Now, I thought that was a tough, but fair, shot. Some people disagreed. The following Saturday, some veteran liberals chided me over the hors d'oeuvres at a dinner party. Some other people agreed. James Taranto of OpinionJournal cited it as evidence that I didn't like the senior senator very much. And my friend Dan Kennedy called it a "paragraph of pure poison." I didn't necessarily agree with them, but they rather obviously got my point -- which is about as good as a writer can hope for these days from the public discourse.

Baker's original 2003 item doesn't mention that Pierce's statement came in the context of a larger statement about how the Chappaquiddick incident effectively keeps him from having the "moral credibility" to be president -- indeed, a search of the MRC archive indicates that it has never placed the Pierce quote in its proper context, nor has it apparently responded to Pierce's criticism.

And, to cap things off, the MRC didn't even invite Pierce to their little shindig to pick up that award personally:

I was crushed. This is a big event in Washington every year. Hundreds of sweaty fat guys in tuxedos lust across the ballroom at Laura Ingraham and my gal, Annie Coulter. A hip evening for people who haven't been hip since the night they quoted Ayn Rand to their dates at the Junior Prom. A night of lechery and drunkenness among people who should confine their involvement with the seven deadly sins to Envy, Gluttony, and Rage. I was owed this spectacle.

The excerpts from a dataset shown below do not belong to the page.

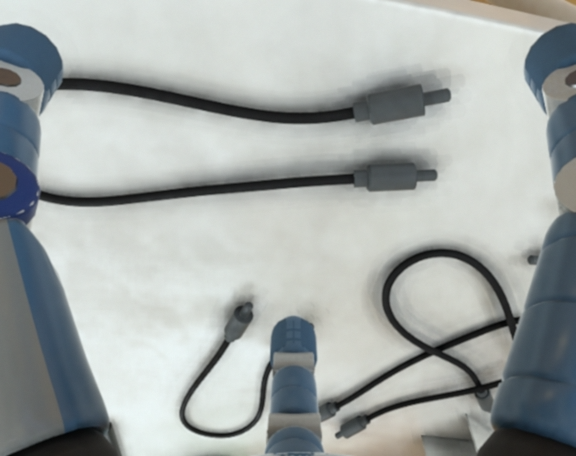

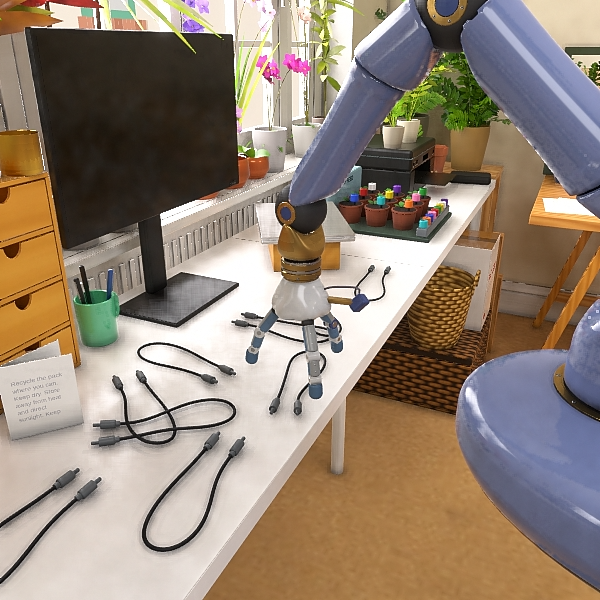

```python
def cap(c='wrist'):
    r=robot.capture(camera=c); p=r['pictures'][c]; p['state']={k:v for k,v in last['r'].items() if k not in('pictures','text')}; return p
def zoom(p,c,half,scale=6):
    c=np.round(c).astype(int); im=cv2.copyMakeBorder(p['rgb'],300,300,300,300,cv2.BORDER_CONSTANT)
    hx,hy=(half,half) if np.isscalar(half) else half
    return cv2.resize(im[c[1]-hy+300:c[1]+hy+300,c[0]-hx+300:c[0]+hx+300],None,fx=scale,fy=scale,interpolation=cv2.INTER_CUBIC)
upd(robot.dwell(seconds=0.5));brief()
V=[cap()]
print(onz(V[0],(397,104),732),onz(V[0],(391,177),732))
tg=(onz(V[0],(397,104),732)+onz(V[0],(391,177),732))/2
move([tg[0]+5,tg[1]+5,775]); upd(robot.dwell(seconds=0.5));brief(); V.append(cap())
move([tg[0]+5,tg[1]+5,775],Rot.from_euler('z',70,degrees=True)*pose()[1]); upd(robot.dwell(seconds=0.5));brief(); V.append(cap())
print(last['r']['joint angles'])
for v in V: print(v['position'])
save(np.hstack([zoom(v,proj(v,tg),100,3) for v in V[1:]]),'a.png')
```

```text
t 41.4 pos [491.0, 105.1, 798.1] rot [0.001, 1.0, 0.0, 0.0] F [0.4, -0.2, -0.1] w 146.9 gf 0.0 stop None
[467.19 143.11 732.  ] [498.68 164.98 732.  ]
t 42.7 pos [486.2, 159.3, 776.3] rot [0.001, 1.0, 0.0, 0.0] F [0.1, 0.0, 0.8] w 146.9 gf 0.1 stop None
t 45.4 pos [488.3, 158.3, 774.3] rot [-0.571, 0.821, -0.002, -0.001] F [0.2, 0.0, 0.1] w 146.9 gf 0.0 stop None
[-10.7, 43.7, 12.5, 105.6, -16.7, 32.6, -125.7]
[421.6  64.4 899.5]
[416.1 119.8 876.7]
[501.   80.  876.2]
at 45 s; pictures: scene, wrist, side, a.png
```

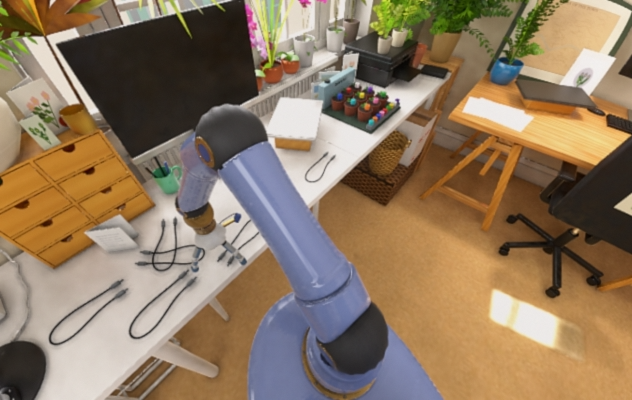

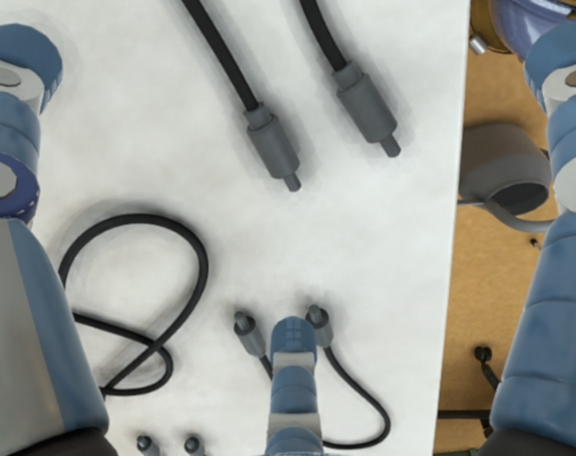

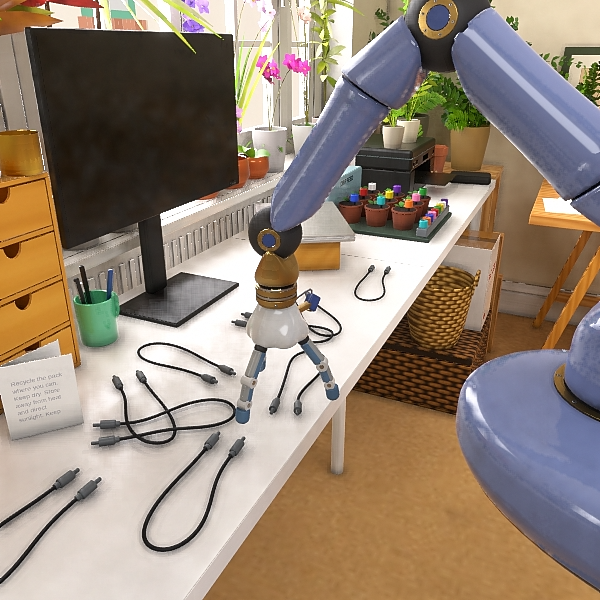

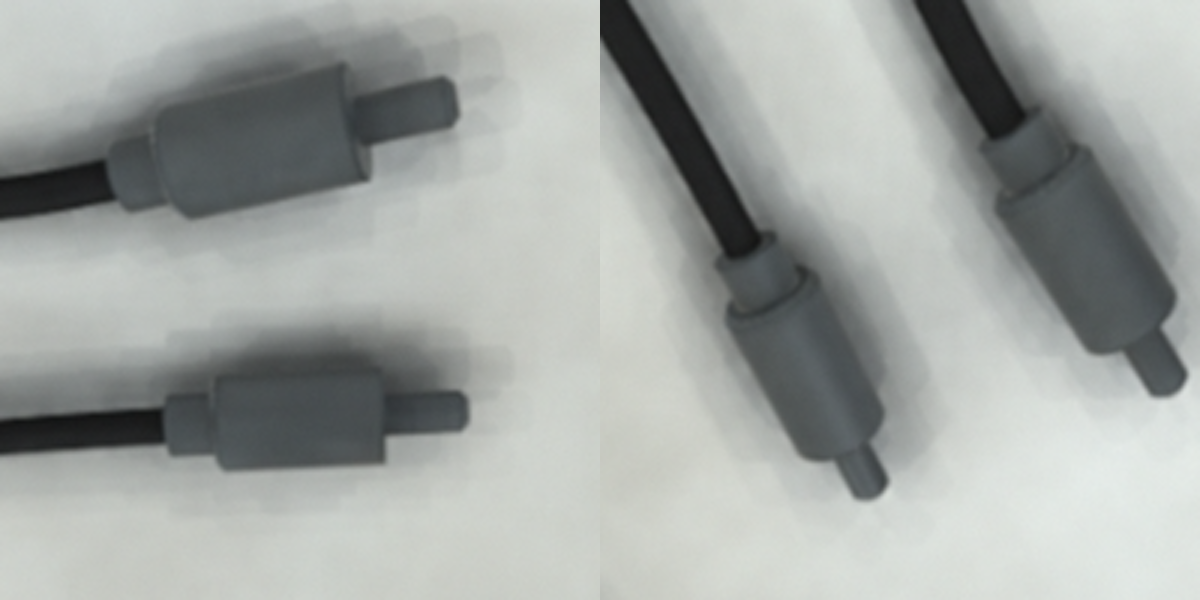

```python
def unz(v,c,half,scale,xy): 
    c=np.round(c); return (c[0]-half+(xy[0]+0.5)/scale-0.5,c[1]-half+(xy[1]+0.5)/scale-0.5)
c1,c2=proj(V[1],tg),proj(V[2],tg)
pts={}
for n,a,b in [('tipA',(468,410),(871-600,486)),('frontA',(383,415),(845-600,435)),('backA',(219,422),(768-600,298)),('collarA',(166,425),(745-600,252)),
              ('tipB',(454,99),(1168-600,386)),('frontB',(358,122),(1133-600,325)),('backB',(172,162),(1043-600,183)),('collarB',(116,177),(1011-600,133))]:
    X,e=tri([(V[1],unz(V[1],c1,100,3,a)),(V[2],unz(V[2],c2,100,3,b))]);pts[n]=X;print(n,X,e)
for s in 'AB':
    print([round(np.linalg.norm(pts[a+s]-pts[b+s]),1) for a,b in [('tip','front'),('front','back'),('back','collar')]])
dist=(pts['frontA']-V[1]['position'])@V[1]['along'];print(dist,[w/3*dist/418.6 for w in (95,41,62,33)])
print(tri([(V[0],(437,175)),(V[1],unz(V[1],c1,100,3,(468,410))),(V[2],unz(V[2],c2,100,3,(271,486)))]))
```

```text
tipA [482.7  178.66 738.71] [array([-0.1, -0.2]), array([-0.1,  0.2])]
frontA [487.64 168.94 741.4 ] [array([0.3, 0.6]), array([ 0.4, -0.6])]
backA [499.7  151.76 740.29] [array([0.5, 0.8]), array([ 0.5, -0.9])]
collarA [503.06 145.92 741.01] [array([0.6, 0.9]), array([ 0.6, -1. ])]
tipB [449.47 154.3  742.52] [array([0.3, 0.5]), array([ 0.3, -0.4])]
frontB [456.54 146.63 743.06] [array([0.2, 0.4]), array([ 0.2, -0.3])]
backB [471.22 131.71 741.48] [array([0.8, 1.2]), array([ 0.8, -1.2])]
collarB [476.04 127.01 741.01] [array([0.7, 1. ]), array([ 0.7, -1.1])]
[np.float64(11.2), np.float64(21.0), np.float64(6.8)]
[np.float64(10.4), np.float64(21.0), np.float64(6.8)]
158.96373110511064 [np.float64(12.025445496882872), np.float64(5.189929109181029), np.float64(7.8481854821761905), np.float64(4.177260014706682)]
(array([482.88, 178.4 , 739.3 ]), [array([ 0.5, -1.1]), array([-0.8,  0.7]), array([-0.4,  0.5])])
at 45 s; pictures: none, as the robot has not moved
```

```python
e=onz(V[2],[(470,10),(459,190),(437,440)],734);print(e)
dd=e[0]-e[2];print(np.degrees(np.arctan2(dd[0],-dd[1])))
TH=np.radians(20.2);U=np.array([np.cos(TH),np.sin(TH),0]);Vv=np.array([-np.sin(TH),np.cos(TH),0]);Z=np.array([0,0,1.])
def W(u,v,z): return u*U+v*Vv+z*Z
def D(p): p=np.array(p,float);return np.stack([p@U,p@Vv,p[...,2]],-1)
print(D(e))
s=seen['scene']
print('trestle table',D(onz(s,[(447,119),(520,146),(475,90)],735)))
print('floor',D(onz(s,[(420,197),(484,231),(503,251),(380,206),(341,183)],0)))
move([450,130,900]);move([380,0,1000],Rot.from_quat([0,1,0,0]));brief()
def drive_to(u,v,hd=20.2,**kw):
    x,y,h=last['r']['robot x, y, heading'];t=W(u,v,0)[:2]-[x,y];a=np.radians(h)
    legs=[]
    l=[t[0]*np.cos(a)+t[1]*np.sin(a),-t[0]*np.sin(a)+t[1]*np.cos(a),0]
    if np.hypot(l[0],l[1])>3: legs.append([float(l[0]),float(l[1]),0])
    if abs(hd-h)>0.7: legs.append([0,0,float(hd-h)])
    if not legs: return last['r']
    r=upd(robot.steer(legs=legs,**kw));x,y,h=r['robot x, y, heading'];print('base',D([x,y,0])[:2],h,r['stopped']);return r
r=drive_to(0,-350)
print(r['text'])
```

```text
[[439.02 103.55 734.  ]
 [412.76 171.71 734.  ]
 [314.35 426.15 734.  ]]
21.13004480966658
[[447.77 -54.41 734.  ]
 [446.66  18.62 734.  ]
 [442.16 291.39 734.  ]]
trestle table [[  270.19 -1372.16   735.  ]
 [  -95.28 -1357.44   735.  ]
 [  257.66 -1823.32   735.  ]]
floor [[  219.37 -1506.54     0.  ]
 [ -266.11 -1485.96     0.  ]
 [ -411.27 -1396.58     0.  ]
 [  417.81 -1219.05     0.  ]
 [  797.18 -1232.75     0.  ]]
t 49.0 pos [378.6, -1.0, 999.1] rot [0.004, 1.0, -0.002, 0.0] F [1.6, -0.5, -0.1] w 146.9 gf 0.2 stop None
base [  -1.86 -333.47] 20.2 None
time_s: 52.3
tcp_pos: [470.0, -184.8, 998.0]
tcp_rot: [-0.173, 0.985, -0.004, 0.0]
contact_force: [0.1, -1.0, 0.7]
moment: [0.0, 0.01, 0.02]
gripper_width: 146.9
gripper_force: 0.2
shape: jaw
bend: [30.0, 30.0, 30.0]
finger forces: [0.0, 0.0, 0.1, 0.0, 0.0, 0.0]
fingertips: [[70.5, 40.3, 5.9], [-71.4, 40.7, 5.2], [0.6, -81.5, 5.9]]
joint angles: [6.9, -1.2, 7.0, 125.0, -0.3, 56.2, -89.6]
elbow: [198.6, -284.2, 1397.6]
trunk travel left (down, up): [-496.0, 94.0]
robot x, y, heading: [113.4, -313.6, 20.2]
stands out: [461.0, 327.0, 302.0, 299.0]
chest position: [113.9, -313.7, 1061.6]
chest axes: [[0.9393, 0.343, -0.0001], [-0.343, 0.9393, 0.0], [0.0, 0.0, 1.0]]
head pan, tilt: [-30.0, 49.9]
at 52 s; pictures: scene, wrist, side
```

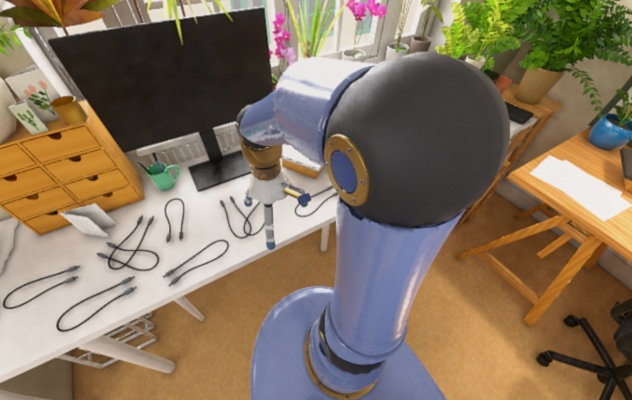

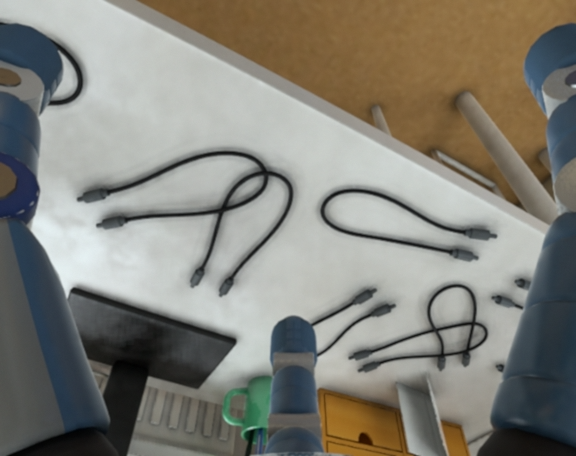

Hey, I was an award-winner here. I know where to get a tux in D.C. I even had a speech prepared. This is how it started:

"Thank you all. It's nice to be here and to see everyone in such a fine mood. I've never seen Bill Bennett this happy with anything that didn't have a handle on its side.

"Oh, come on, Rush. Twenty more milligrams and that would've been damn funny."

I would have killed, I tell you.

Instead, accepting in my place was ... Mohair Sam Donaldson.

Sam Freaking Donaldson?

Apparently, Sam was gracious. He said one day he hoped to write as well as I do, which apparently got a big laugh. But Sam's no Sacheen Littlefeather, I'll tell you that.

Not only do Baker and the MRC continue to distort Pierce's words years after they have been proven to be something other than what the MRC claims them to be, the MRC won't even pony up for dinner.

UPDATE: Baker's post also apepars in the Aug. 11 MRC CyberAlert.